The Corporation does not currently engage in any operating business activities, other than the ownership and management of County National Bank, CNB Investment Corporation, County Reinsurance Company, and CNB Insurance Agency.
COUNTY NATIONAL BANK
The Bank is a nationally chartered banking institution incorporated in 1934. The Banks Main Office is located at 1 South Second Street, Clearfield, (Clearfield County) Pennsylvania. The primary marketing area consists of the Pennsylvania Counties of Clearfield, Elk (excluding the Townships of Millstone, Highland and Spring Creek), McKean, Cambria and Cameron. It also includes a portion of western Centre County including Philipsburg Borough, Rush Township and the western portions of Snow Shoe and Burnside Townships and a portion of Jefferson County, consisting of the boroughs of Brockway, Falls Creek, Punxsutawney, Reynoldsville and Sykesville, and the townships of Washington, Winslow and Henderson. The approximate population of the general trade area is 150,000. The economy is diversified and includes manufacturing industries, wholesale and retail trade, services industries, family farms and the production of natural resources of coal, oil, gas and timber.

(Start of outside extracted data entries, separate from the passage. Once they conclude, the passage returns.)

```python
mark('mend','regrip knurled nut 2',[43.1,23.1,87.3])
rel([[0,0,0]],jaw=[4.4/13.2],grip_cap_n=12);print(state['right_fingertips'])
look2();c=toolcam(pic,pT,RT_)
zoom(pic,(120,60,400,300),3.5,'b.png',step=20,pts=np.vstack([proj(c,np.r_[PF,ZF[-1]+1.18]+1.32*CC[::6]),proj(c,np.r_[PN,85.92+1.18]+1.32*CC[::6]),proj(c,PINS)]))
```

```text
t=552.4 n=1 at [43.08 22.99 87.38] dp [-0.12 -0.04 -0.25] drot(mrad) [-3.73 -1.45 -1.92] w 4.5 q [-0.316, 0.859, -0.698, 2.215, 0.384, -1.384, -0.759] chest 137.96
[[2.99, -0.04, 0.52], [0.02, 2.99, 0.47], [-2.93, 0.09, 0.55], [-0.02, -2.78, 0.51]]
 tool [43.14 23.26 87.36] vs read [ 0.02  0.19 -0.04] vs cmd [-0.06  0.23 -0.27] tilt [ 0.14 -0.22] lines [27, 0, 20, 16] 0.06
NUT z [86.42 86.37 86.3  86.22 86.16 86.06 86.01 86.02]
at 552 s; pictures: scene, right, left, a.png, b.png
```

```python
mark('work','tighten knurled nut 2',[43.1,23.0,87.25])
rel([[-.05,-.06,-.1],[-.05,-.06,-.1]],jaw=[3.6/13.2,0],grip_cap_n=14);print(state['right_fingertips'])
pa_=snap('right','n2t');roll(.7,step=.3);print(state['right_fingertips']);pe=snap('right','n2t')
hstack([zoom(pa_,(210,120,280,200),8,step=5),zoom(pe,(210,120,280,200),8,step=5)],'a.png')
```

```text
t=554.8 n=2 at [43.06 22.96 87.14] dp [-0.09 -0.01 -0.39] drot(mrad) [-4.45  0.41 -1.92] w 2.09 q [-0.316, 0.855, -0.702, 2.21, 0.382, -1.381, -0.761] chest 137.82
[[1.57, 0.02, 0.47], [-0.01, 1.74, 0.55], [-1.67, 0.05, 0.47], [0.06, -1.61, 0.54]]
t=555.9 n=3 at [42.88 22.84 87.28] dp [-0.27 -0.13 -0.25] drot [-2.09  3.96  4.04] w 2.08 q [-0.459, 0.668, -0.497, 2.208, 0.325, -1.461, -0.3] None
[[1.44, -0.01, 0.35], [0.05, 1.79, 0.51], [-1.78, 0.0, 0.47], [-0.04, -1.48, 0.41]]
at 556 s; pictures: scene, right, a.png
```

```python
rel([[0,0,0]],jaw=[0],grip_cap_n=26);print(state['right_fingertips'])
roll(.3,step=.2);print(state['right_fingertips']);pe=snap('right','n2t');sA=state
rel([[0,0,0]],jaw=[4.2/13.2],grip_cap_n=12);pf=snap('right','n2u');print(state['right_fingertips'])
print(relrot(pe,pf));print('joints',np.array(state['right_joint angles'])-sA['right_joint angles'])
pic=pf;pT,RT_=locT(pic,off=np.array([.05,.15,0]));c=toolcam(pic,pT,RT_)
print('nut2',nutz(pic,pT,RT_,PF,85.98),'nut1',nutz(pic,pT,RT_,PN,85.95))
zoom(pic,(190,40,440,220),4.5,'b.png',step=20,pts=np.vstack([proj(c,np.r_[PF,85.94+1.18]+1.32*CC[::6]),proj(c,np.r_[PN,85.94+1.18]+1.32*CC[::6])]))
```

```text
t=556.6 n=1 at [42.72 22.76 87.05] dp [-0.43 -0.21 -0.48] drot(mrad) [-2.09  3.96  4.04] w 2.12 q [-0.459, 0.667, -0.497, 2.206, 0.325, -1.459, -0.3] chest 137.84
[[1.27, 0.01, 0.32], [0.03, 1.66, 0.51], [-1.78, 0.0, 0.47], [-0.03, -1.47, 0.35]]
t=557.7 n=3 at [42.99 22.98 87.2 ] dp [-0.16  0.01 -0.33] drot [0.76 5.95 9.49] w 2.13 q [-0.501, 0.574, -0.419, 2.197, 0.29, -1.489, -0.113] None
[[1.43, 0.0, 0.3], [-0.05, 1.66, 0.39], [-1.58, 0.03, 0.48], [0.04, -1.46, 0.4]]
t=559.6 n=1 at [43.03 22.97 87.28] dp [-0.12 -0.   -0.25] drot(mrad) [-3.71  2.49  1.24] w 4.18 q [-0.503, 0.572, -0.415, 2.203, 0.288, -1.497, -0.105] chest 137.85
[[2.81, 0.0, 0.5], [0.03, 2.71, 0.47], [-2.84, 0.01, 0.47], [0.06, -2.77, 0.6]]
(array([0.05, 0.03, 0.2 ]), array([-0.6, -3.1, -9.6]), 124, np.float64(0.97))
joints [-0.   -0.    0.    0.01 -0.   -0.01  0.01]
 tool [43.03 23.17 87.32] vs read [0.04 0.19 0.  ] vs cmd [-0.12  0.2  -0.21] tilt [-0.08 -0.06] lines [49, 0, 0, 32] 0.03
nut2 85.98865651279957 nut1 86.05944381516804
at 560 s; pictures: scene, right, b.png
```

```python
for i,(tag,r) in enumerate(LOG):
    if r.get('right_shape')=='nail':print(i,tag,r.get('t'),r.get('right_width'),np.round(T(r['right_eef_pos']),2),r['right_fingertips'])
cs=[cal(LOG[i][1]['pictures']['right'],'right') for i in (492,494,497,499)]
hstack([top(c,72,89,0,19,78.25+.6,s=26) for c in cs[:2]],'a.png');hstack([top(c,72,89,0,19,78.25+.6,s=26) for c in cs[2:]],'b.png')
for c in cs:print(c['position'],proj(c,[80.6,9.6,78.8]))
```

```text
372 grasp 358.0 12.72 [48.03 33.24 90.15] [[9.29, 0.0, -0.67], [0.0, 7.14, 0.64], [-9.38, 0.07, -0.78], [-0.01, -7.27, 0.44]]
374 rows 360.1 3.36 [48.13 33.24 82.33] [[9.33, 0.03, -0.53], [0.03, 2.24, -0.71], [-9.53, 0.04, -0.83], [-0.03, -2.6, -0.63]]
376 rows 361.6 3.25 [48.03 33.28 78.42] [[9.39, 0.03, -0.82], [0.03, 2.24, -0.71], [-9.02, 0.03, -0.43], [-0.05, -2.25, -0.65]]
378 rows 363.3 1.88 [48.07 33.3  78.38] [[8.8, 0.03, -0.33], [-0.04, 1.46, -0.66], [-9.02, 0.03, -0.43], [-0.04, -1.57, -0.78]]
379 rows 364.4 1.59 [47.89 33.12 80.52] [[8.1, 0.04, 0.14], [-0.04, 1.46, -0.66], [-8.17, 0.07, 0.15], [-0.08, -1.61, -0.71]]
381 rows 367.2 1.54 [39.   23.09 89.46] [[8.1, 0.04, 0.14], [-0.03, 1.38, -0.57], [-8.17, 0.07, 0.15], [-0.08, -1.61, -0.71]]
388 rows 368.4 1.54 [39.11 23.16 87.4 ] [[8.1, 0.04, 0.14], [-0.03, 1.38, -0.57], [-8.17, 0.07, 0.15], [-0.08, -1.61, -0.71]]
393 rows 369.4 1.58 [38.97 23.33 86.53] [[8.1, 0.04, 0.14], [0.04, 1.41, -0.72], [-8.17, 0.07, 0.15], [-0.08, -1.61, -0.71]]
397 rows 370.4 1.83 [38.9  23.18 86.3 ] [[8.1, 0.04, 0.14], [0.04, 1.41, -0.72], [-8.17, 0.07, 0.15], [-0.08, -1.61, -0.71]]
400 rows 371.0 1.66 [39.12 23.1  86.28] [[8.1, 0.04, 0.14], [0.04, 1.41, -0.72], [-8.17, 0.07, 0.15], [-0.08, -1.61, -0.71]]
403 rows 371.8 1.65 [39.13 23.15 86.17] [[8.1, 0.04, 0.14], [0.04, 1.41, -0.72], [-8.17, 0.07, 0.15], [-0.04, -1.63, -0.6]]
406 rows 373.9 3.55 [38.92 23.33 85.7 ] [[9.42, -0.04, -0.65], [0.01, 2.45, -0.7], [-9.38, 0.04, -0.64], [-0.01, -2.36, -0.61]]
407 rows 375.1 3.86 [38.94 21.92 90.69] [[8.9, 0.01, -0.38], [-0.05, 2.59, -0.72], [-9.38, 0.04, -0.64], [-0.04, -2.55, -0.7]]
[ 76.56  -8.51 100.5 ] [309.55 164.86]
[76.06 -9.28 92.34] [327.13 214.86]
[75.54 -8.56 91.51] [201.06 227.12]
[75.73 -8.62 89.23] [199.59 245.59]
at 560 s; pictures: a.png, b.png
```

In addition to the Main Office, the Bank has 18 full-service branch offices, 1 limited service branch facility, and 2 loan production offices located in various communities in its market area
The Bank is a full-service bank engaging in a full range of banking activities and services for individual, business, governmental and institutional customers. These activities and services principally include checking, savings, and time deposit accounts; real estate, commercial, industrial, residential and consumer loans; and a variety of other specialized financial services. Its Trust division offers a full range of client services.
The Banks customer base is such that loss of one customer relationship or a related group of depositors would not have a materially adverse effect on the business of the Bank.
The Banks loan portfolio is diversified so that one industry, group of related industries or changes in household economic conditions would not comprise a material portion of the loan portfolio.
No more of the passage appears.